DSLR (still) lenses for the big screen.

Hello everyone. I must apologize if this topic has been discussed in great detail here but I have searched this site and a few others on the internets and need some help. I currently have a Zeiss 50mm 1.4 lens because when I jumped into the DSLR game I wanted to get a lens that would show well on the big screen (I have festival aspirations in a big, big way). I want to build on my arsenal before I shot my first short this summer. PROBLEM: Holy expensive Batman!, is Zeiss glass expensive. I cannot afford two lenses (21mm and 85mm) and have much left over to do other stuff this summer.

So I want to supplement my lens collection with affordable yet very good glass that will work with the Zeiss but most importantly carry well on a big screen. Here are some of the lenses I am looking at right now:

Sigma 30mm f/1.4 EX DC HSM
Tokina 11-16mm f/2.8 AT-X116 Pro DX Digital Zoom Lens
Canon EF 24mm f/2.8 Wide Angle Lens for Canon SLR Cameras
Canon EF 85mm f/1.8 USM Medium Telephoto Lens for Canon SLR Cameras
and maybe some macro (Canon 100mm/60mm)?

I am not going to buy all of these lenses (I wish, plus if I had that kind of green I'd just stick with the Zeiss) this is just the group I know to look at right now (based on my research). So for those of you who have been successful enough to make the festivals - will these lenses do the job? If not any recommendations? Thanks in advance for any help on this.
 
I'll say it, and if Phil UK sees the thread I'll know he'll agree haha:

Buy Rokinon or Samyang! Same lens, branded different overseas.

Extremely affordable, fast, beautiful glass. Matches Canon L quality glass for video at a fraction of the price. I own the 85mm 1.4 and it only costs $279 brand new. You're paying for glass only, not a motorized aperture or auto focus or image stabilization. Basically you turn a ring for the aperture and you can't use autofocus in video mode anyway.

For real, fantastic glass. My next lens purchases will ne the 35mm 1.4 and the soon to be released 24 1.4.

The Tokina is great glass too. Those three are the next to buy for sure. I've projected the footage from the Rokinon on a theater screen via blu-ray and it looked great. It really stands out from the mid-range canon glass and vintage glass and a cheap Tamron 17-50 2.8 that's held me over on must-have really wides. Selling it here soon though.
 
Sweet! Thanks for the info, Paul. I did a little recon on these (and I will be doing much more) but they seem to be the solution, price, very manual (which I like), fast glass with superior optics for price. Me likey.

One thing though, I was reading about "de-clicking" these types of lenses with manual aperture rings and it makes sense actually.
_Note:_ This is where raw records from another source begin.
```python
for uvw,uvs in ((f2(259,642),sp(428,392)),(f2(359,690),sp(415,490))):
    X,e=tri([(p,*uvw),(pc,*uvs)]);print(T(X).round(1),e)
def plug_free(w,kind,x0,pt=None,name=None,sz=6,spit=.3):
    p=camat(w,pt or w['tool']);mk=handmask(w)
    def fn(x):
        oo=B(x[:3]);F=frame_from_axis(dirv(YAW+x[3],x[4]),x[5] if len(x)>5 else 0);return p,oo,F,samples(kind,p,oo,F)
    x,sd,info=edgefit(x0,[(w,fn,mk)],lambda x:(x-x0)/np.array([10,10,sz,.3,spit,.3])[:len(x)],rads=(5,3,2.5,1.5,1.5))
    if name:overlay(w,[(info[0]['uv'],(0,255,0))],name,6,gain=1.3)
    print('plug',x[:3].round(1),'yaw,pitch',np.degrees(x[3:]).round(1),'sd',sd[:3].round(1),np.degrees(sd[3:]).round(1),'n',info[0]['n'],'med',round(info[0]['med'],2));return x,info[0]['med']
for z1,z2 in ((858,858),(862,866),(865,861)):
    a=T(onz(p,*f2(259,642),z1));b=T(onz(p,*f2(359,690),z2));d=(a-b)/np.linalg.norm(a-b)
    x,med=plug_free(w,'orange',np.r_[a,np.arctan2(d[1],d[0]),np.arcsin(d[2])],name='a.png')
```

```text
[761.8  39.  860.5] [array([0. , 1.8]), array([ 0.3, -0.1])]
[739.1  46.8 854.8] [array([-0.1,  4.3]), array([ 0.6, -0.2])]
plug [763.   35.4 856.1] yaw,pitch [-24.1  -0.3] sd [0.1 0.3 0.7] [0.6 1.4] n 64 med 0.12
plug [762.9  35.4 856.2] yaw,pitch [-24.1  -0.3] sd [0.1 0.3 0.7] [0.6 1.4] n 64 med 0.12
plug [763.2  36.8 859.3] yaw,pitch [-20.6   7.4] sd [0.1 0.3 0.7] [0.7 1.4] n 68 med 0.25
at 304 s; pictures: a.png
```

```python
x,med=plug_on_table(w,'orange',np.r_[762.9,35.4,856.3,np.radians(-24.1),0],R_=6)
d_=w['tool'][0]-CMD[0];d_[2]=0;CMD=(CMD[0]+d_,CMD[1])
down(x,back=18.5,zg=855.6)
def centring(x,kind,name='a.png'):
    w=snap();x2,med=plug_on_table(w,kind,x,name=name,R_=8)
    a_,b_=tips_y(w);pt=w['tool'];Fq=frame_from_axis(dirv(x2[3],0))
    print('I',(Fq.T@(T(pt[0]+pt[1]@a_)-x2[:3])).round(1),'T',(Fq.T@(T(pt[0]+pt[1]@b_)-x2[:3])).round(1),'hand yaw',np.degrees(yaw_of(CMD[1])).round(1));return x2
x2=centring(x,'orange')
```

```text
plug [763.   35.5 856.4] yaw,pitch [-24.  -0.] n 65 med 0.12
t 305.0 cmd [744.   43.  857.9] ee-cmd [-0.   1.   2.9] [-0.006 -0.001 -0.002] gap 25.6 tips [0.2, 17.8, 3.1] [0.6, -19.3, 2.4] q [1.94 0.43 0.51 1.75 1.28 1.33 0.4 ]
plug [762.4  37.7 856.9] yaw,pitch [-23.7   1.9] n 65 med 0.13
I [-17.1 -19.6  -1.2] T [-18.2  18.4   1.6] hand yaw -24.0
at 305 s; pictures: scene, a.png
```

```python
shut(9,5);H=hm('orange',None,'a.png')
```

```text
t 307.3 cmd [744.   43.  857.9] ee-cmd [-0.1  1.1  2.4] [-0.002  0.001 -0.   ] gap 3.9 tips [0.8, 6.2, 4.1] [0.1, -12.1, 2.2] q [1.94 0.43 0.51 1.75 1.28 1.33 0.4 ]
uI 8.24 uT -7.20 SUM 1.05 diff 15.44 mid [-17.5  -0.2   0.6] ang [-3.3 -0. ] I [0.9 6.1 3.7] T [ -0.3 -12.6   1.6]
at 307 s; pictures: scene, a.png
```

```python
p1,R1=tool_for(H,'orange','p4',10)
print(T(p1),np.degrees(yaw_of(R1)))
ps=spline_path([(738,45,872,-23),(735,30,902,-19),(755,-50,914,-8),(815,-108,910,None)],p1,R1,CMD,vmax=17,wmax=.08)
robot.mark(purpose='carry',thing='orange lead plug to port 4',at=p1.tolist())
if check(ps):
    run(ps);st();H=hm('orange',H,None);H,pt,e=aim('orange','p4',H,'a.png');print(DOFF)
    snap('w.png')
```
Did you de-click yours? Any recommendations on a good affordable place to get this service done for me? (I live on the east coast so perhaps somewhere in the Philly or New York area would help me save some buck-a-roonies).

Thanks again, Paul. I really appreciate your help.

Sam
 
Sure thing man. I haven't declicked mine and don't really plan on it. When you're going indoors to outdoors it's nice to be able to smoothly iris down, but we do a lot not multi camera stuff so the exact aperture helps us match cameras.

Not site how much it costs, but if it's expensive look into a Fader ND filter. $300, but it gives you most any of the ND you'd ever want and you can rotate for a
Smooth iris up/down feel without the DOF changing.